Tek başıma allahın dağında kalmıştım telefonumda yanımda değildi ohh valla ne ala dünya şimdi bağırcamda boğazlarımı yırtcamda daha neler!! Keşke beyaz atlı bir prens gelip allahın dağından beni alsa keşke. Neyse yürürken falan işte küçük bir köy müdür kasabamıdır nedir o jer ne boksa onlardan bir tane gördüm ve koşa koşa oraya gittim. Benim geleceğimi biliyorlarmış gibi karşıladılar beni hele bir tane çocuk vardı valla istanbulda bile böylesi yohamına. Neyse çocuk beni yanına çekerek "hoşgeldin tuana bizde seni bekliyorduk gel sana kalacağın odayı göstereyim" dedi. Açıkcası ne yapacağımı bilmiyordum ama çocuk harbi çocuktu lan ben ne piç bir kızım ya :D :D
Lan olum sizde her boka inanıyonuz yaa şaka tabi lan böyle olmadı tam tersine biraz ilerledikten sonra bizim evdeydik eve girdiğimde annem büyük bir telaşla "doğukan diye biri varmış bu yaşta ne doğukanı" diye bağırdı amk başım dönmüştü olaylar bereden nereye gelmişti anlamamıştım ama anneme bağırarak karşılık verinde bana ergenler gibi trip atmaya başladı tamı tamına 3 hafta sürdü annemin tribi ama sonra ufak bir hediyeyle yeniden barıştık. Ufak dediğim hediye ise 355 tl'ydi annem için bunu yapmam büyük fedakarlıktı aslında.

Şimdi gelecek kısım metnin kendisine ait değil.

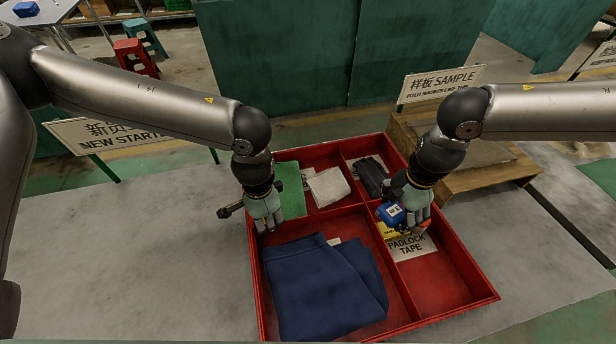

Akşam olduğunda ise odamdan çıkmamıştım acaba bunların hepsi ne olabilirdi diye düşünüyordum(3 hafta sonra ama bunlar). Meğersen bizim bu malların eşek şakasıymıs böyle eşek şakasının ben varyaaaaa.........

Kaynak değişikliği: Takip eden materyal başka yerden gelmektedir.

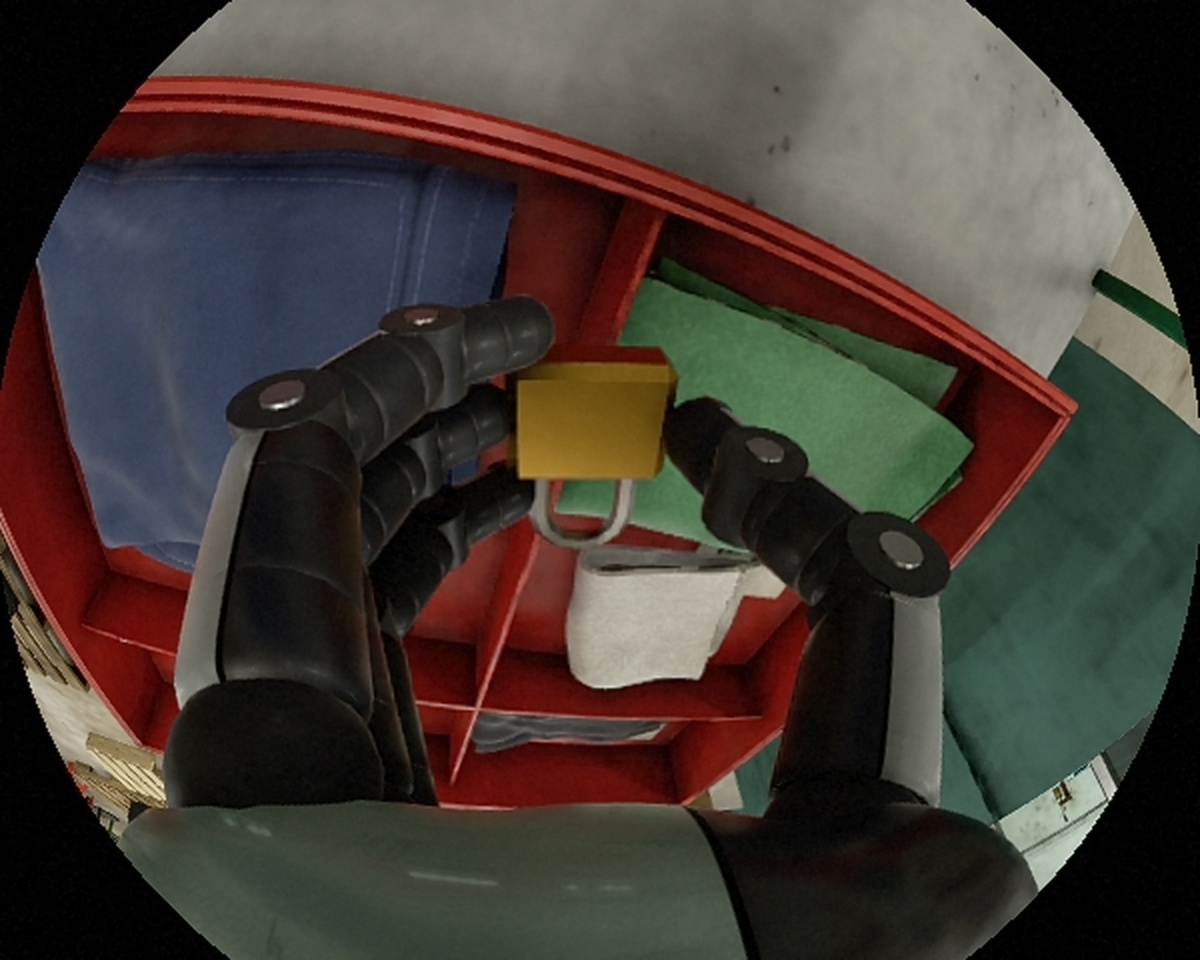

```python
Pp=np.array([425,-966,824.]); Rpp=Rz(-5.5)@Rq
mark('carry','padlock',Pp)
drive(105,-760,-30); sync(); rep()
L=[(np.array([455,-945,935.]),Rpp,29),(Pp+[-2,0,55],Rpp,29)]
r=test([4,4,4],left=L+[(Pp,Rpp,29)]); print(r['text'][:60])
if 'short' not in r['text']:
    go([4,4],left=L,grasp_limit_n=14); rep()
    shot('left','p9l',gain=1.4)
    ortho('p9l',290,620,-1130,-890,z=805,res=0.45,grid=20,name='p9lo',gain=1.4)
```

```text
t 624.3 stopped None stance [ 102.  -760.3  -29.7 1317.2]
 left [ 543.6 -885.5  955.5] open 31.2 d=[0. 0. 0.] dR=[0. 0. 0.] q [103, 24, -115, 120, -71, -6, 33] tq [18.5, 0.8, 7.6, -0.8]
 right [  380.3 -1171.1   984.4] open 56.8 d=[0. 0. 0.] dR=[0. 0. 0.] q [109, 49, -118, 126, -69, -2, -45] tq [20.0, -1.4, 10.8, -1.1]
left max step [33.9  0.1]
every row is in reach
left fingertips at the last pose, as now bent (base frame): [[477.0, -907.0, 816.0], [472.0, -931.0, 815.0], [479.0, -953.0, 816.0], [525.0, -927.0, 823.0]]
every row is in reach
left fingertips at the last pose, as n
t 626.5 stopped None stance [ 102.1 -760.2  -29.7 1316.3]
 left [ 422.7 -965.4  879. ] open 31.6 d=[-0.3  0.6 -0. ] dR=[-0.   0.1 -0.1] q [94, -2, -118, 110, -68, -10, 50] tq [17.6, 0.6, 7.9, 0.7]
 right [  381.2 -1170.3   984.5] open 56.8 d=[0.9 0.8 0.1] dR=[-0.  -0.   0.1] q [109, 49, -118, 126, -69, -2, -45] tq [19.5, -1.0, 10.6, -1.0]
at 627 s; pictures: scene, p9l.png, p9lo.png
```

"Sonrada işte hayatıma normal bir kız okulumada normal bir öğrenci olarak devam ediyorum. Annemde bana normal bir anne olarak davranıyo.
Yani kısacası artık mutluyum bana karışan kimse yok kalbimi kıran kimse yok herşey yolunda gidiyo ama sanırım en iyi giden şeyde doğukanla barışıp yeniden baraber olmamızdı." yazıp bilgisayarı kapattım. Sabah olmuştu güneş doğmuştu kuşlar cıvıl cıvıl ötüp kulağımı sikiyorlardı . Tamda bu arada jüjü aradı açtığımda ise 'aşşağı in' diyerek telefonu suratıma kapattı. Bende heyecanlanıp hemen aşşağı indim bir arabayla gelmişti ve o araba doğukanın arabasıydı. Arabaya binip okula gittik. Neyse işte dersler falan derken gün bitmişti tamda rahatlayıp eve gidicem derken bizim bu ikinci doğukan seslendi"yanıma gel" diye içimden bir of çekip yanına ilerlediğimde ise elinde birdavetiye vardı ve adım yazıyordu alıp okuduğumda ise akşam yemeği planını öğrendim hemde çakma doğukanla başbaşa. Birnevi güzel birşeydi onla tüm akşamı geçirmek bir yandan ise korkuyordum ya ona tutulursan ya onu seversem diye?. Tüm bu endişelerim kaybolduğunda başımı kaldırıp "tamam"dedim oda büyük bir sevinçle olduğumuz yerden uzaklaşdı. Doğukan beni alacağında ne giysem diye düşünürken saat yaklaşmıştı doğukan neredeyse kapıdaydı. Hemen o kırmızı dekolteli elbisemi giyindim kırmızı ruj sürüp siyah topuklu ayakkabımı giyindim ve son olarak deri ceketimi üstüme alıp aşşağı indim. Doğukan ağaç olmuştur sanırım diye umarken daha gelmemişti bile. Geldiğinde ise arabaya binip onlara gittik. Yemeğimizi yedik film izledik sahilde dolaştık son olarak eve geri geldiğimizde pis sapık beni kötü şeylerine alet edicekti. Al işte doğukan çakması değilmi? Bizim gerçekse derslerde iç çamaşırıma bakmaya çalışıyordu. Allahım ben kimi kınadımda bunları verdin başıma.
Aslında o günden sonra hayatımı değiştirmeyi düşünüyordum ama nerde ben ve değişmek olum daha liseye geçerken bilerek sınıfta kalmıştım sırf yeni bir okula gitmim diye.